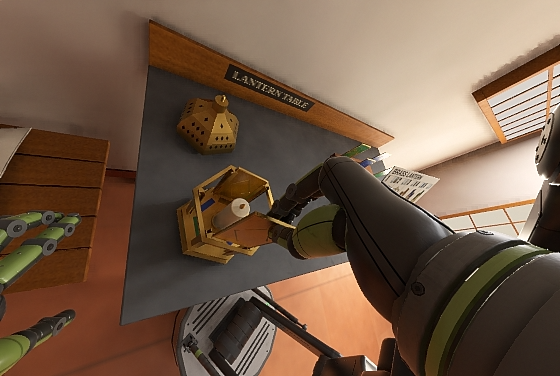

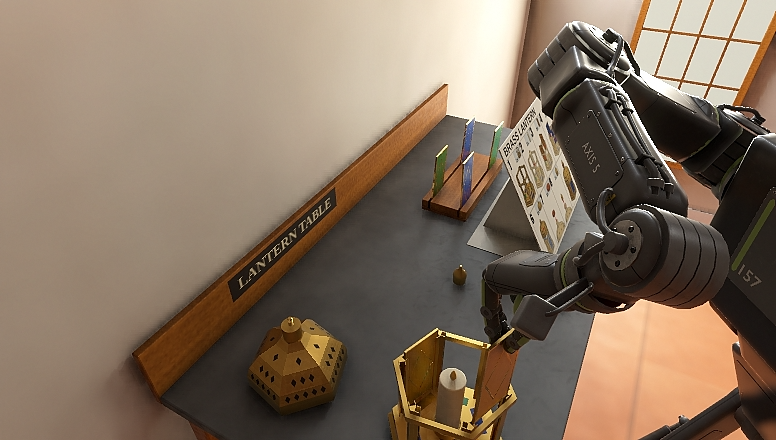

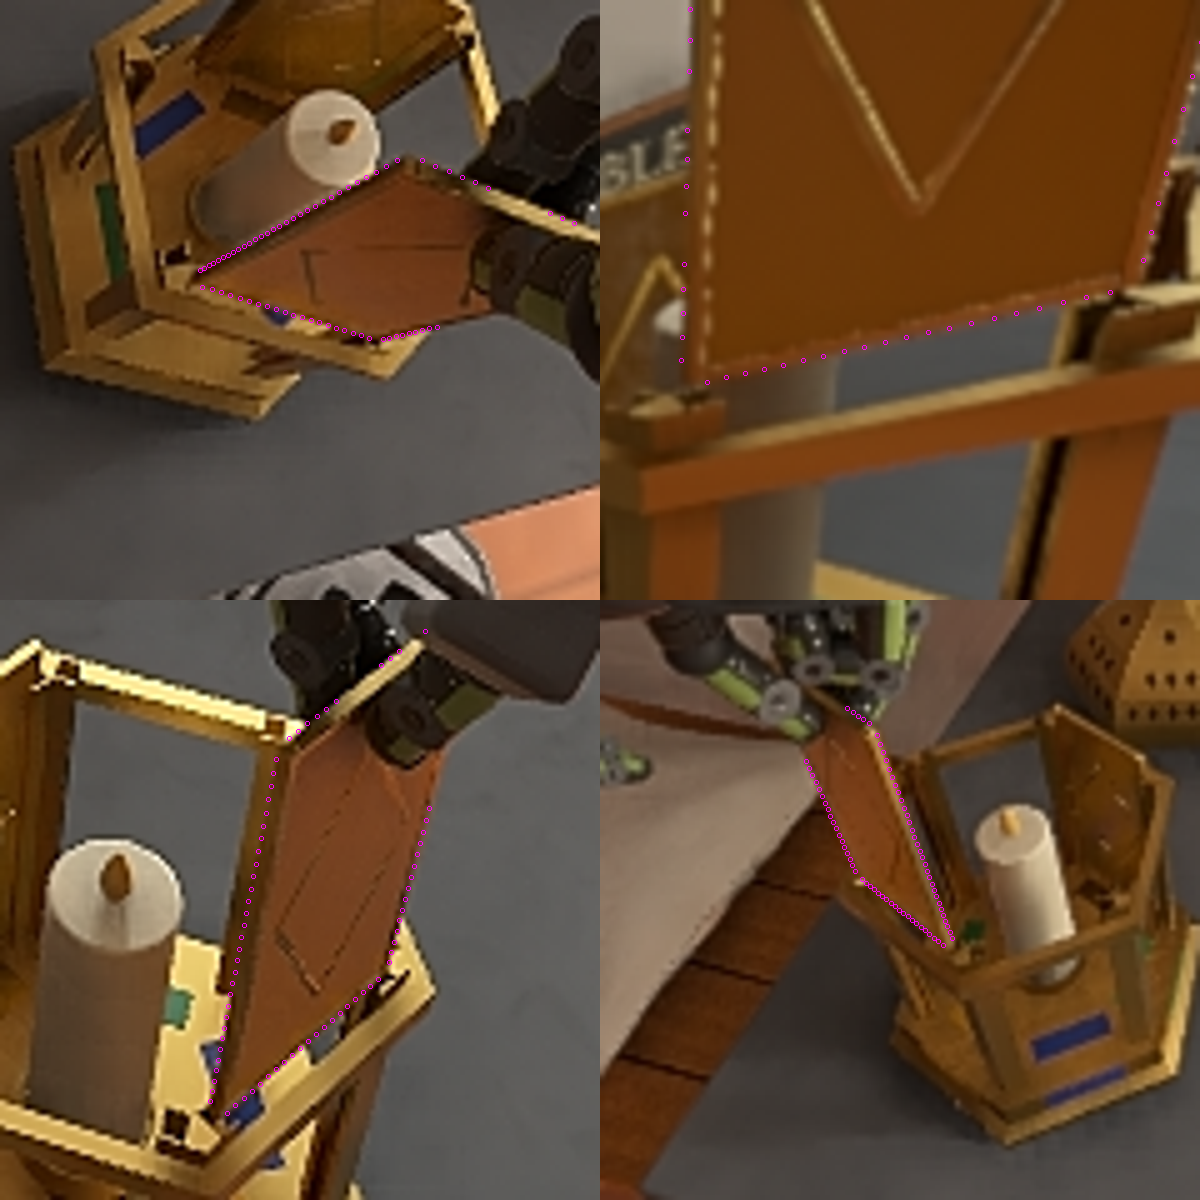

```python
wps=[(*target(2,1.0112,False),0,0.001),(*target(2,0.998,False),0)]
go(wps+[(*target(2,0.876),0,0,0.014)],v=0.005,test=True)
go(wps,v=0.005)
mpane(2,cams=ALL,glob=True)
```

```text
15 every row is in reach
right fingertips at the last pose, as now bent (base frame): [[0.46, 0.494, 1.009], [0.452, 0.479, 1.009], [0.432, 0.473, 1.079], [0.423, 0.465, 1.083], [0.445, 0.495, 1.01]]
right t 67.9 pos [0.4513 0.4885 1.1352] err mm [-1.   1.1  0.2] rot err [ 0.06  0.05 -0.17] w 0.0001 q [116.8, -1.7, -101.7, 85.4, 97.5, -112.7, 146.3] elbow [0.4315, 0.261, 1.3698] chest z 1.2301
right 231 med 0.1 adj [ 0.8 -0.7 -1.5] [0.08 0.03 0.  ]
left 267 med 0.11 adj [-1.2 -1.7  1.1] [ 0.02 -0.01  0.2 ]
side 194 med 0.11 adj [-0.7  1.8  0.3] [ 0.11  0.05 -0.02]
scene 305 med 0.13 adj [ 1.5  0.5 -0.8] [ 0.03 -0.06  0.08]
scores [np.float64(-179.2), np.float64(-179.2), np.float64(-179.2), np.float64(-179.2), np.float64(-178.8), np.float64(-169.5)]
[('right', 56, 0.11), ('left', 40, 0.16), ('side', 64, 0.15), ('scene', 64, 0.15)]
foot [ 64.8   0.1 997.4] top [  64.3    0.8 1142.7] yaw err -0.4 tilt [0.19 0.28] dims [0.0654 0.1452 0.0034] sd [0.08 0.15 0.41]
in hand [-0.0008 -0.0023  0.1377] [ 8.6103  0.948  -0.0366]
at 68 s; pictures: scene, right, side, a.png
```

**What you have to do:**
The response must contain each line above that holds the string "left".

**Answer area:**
left 267 med 0.11 adj [-1.2 -1.7  1.1] [ 0.02 -0.01  0.2 ]
[('right', 56, 0.11), ('left', 40, 0.16), ('side', 64, 0.15), ('scene', 64, 0.15)]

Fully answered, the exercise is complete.